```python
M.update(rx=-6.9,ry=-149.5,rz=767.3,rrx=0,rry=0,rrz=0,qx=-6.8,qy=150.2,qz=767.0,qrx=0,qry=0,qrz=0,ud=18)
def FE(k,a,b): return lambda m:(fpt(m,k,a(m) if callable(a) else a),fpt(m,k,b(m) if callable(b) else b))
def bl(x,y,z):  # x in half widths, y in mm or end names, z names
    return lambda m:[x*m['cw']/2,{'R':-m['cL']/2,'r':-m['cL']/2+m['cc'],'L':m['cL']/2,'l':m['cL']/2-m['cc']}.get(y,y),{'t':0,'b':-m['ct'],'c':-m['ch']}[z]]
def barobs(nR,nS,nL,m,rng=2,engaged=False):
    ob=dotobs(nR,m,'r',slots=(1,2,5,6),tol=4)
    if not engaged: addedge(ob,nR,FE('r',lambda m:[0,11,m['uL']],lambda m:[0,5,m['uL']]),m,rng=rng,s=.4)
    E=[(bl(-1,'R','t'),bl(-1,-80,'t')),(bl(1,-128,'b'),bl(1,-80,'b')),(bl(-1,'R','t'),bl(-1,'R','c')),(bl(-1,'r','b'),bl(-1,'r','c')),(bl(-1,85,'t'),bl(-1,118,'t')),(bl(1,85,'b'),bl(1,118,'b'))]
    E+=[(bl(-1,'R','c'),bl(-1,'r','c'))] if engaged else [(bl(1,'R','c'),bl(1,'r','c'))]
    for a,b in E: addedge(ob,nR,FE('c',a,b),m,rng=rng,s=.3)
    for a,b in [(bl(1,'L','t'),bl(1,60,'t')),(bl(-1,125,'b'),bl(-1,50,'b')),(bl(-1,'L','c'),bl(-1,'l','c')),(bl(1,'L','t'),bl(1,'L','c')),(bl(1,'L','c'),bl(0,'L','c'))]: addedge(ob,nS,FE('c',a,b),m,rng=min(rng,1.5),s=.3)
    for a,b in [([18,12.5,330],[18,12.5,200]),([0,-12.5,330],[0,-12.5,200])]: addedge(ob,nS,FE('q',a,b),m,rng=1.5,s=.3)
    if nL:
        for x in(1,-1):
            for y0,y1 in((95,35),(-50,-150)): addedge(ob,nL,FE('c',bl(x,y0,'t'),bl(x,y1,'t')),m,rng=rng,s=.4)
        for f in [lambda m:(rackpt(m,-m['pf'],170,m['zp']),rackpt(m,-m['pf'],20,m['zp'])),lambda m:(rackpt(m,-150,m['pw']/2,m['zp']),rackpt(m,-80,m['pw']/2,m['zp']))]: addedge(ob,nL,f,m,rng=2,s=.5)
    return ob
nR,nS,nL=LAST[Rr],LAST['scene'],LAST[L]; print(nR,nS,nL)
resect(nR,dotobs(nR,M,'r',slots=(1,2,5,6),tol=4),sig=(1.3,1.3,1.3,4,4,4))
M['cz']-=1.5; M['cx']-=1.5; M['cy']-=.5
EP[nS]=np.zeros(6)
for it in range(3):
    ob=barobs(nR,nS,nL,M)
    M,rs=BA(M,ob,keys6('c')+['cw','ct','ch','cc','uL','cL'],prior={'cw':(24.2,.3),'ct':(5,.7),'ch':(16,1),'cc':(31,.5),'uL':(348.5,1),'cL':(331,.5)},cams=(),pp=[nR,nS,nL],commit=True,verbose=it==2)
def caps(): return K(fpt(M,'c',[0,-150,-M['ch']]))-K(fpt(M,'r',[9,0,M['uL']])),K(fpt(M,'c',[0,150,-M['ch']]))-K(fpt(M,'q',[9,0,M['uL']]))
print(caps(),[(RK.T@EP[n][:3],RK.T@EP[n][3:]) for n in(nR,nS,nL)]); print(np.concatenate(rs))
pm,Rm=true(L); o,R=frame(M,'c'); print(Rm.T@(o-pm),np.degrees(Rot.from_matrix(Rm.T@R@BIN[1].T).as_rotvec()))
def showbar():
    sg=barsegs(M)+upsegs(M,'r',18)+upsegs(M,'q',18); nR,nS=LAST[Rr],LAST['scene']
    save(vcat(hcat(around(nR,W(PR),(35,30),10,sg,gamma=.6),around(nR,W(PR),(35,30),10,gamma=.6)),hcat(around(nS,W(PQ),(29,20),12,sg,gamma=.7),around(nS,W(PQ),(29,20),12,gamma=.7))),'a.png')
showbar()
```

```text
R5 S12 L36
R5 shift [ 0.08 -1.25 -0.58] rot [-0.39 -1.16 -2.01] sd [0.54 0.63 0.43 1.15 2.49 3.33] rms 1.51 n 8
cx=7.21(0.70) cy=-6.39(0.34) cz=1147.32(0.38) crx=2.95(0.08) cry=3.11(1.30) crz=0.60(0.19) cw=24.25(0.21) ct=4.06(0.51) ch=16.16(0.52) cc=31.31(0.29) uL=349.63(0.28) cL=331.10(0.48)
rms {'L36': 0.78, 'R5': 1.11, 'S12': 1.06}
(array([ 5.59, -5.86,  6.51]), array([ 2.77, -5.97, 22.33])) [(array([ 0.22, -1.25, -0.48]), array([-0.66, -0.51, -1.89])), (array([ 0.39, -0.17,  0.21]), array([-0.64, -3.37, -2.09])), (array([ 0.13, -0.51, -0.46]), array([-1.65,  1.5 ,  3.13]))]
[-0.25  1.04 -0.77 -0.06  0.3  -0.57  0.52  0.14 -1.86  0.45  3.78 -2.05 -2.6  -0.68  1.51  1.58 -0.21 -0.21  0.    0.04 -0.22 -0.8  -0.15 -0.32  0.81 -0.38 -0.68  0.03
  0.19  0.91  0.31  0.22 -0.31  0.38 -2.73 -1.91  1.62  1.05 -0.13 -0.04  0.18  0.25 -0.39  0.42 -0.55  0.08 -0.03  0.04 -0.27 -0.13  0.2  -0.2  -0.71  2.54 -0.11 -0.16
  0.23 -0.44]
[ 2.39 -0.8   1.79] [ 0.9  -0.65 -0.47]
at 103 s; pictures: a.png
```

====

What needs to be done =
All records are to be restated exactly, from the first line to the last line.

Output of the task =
```python
M.update(rx=-6.9,ry=-149.5,rz=767.3,rrx=0,rry=0,rrz=0,qx=-6.8,qy=150.2,qz=767.0,qrx=0,qry=0,qrz=0,ud=18)
def FE(k,a,b): return lambda m:(fpt(m,k,a(m) if callable(a) else a),fpt(m,k,b(m) if callable(b) else b))
def bl(x,y,z):  # x in half widths, y in mm or end names, z names
    return lambda m:[x*m['cw']/2,{'R':-m['cL']/2,'r':-m['cL']/2+m['cc'],'L':m['cL']/2,'l':m['cL']/2-m['cc']}.get(y,y),{'t':0,'b':-m['ct'],'c':-m['ch']}[z]]
def barobs(nR,nS,nL,m,rng=2,engaged=False):
    ob=dotobs(nR,m,'r',slots=(1,2,5,6),tol=4)
    if not engaged: addedge(ob,nR,FE('r',lambda m:[0,11,m['uL']],lambda m:[0,5,m['uL']]),m,rng=rng,s=.4)
    E=[(bl(-1,'R','t'),bl(-1,-80,'t')),(bl(1,-128,'b'),bl(1,-80,'b')),(bl(-1,'R','t'),bl(-1,'R','c')),(bl(-1,'r','b'),bl(-1,'r','c')),(bl(-1,85,'t'),bl(-1,118,'t')),(bl(1,85,'b'),bl(1,118,'b'))]
    E+=[(bl(-1,'R','c'),bl(-1,'r','c'))] if engaged else [(bl(1,'R','c'),bl(1,'r','c'))]
    for a,b in E: addedge(ob,nR,FE('c',a,b),m,rng=rng,s=.3)
    for a,b in [(bl(1,'L','t'),bl(1,60,'t')),(bl(-1,125,'b'),bl(-1,50,'b')),(bl(-1,'L','c'),bl(-1,'l','c')),(bl(1,'L','t'),bl(1,'L','c')),(bl(1,'L','c'),bl(0,'L','c'))]: addedge(ob,nS,FE('c',a,b),m,rng=min(rng,1.5),s=.3)
    for a,b in [([18,12.5,330],[18,12.5,200]),([0,-12.5,330],[0,-12.5,200])]: addedge(ob,nS,FE('q',a,b),m,rng=1.5,s=.3)
    if nL:
        for x in(1,-1):
            for y0,y1 in((95,35),(-50,-150)): addedge(ob,nL,FE('c',bl(x,y0,'t'),bl(x,y1,'t')),m,rng=rng,s=.4)
        for f in [lambda m:(rackpt(m,-m['pf'],170,m['zp']),rackpt(m,-m['pf'],20,m['zp'])),lambda m:(rackpt(m,-150,m['pw']/2,m['zp']),rackpt(m,-80,m['pw']/2,m['zp']))]: addedge(ob,nL,f,m,rng=2,s=.5)
    return ob
nR,nS,nL=LAST[Rr],LAST['scene'],LAST[L]; print(nR,nS,nL)
resect(nR,dotobs(nR,M,'r',slots=(1,2,5,6),tol=4),sig=(1.3,1.3,1.3,4,4,4))
M['cz']-=1.5; M['cx']-=1.5; M['cy']-=.5
EP[nS]=np.zeros(6)
for it in range(3):
    ob=barobs(nR,nS,nL,M)
    M,rs=BA(M,ob,keys6('c')+['cw','ct','ch','cc','uL','cL'],prior={'cw':(24.2,.3),'ct':(5,.7),'ch':(16,1),'cc':(31,.5),'uL':(348.5,1),'cL':(331,.5)},cams=(),pp=[nR,nS,nL],commit=True,verbose=it==2)
def caps(): return K(fpt(M,'c',[0,-150,-M['ch']]))-K(fpt(M,'r',[9,0,M['uL']])),K(fpt(M,'c',[0,150,-M['ch']]))-K(fpt(M,'q',[9,0,M['uL']]))
print(caps(),[(RK.T@EP[n][:3],RK.T@EP[n][3:]) for n in(nR,nS,nL)]); print(np.concatenate(rs))
pm,Rm=true(L); o,R=frame(M,'c'); print(Rm.T@(o-pm),np.degrees(Rot.from_matrix(Rm.T@R@BIN[1].T).as_rotvec()))
def showbar():
    sg=barsegs(M)+upsegs(M,'r',18)+upsegs(M,'q',18); nR,nS=LAST[Rr],LAST['scene']
    save(vcat(hcat(around(nR,W(PR),(35,30),10,sg,gamma=.6),around(nR,W(PR),(35,30),10,gamma=.6)),hcat(around(nS,W(PQ),(29,20),12,sg,gamma=.7),around(nS,W(PQ),(29,20),12,gamma=.7))),'a.png')
showbar()
```

```text
R5 S12 L36
R5 shift [ 0.08 -1.25 -0.58] rot [-0.39 -1.16 -2.01] sd [0.54 0.63 0.43 1.15 2.49 3.33] rms 1.51 n 8
cx=7.21(0.70) cy=-6.39(0.34) cz=1147.32(0.38) crx=2.95(0.08) cry=3.11(1.30) crz=0.60(0.19) cw=24.25(0.21) ct=4.06(0.51) ch=16.16(0.52) cc=31.31(0.29) uL=349.63(0.28) cL=331.10(0.48)
rms {'L36': 0.78, 'R5': 1.11, 'S12': 1.06}
(array([ 5.59, -5.86,  6.51]), array([ 2.77, -5.97, 22.33])) [(array([ 0.22, -1.25, -0.48]), array([-0.66, -0.51, -1.89])), (array([ 0.39, -0.17,  0.21]), array([-0.64, -3.37, -2.09])), (array([ 0.13, -0.51, -0.46]), array([-1.65,  1.5 ,  3.13]))]
[-0.25  1.04 -0.77 -0.06  0.3  -0.57  0.52  0.14 -1.86  0.45  3.78 -2.05 -2.6  -0.68  1.51  1.58 -0.21 -0.21  0.    0.04 -0.22 -0.8  -0.15 -0.32  0.81 -0.38 -0.68  0.03
  0.19  0.91  0.31  0.22 -0.31  0.38 -2.73 -1.91  1.62  1.05 -0.13 -0.04  0.18  0.25 -0.39  0.42 -0.55  0.08 -0.03  0.04 -0.27 -0.13  0.2  -0.2  -0.71  2.54 -0.11 -0.16
  0.23 -0.44]
[ 2.39 -0.8   1.79] [ 0.9  -0.65 -0.47]
at 103 s; pictures: a.png
```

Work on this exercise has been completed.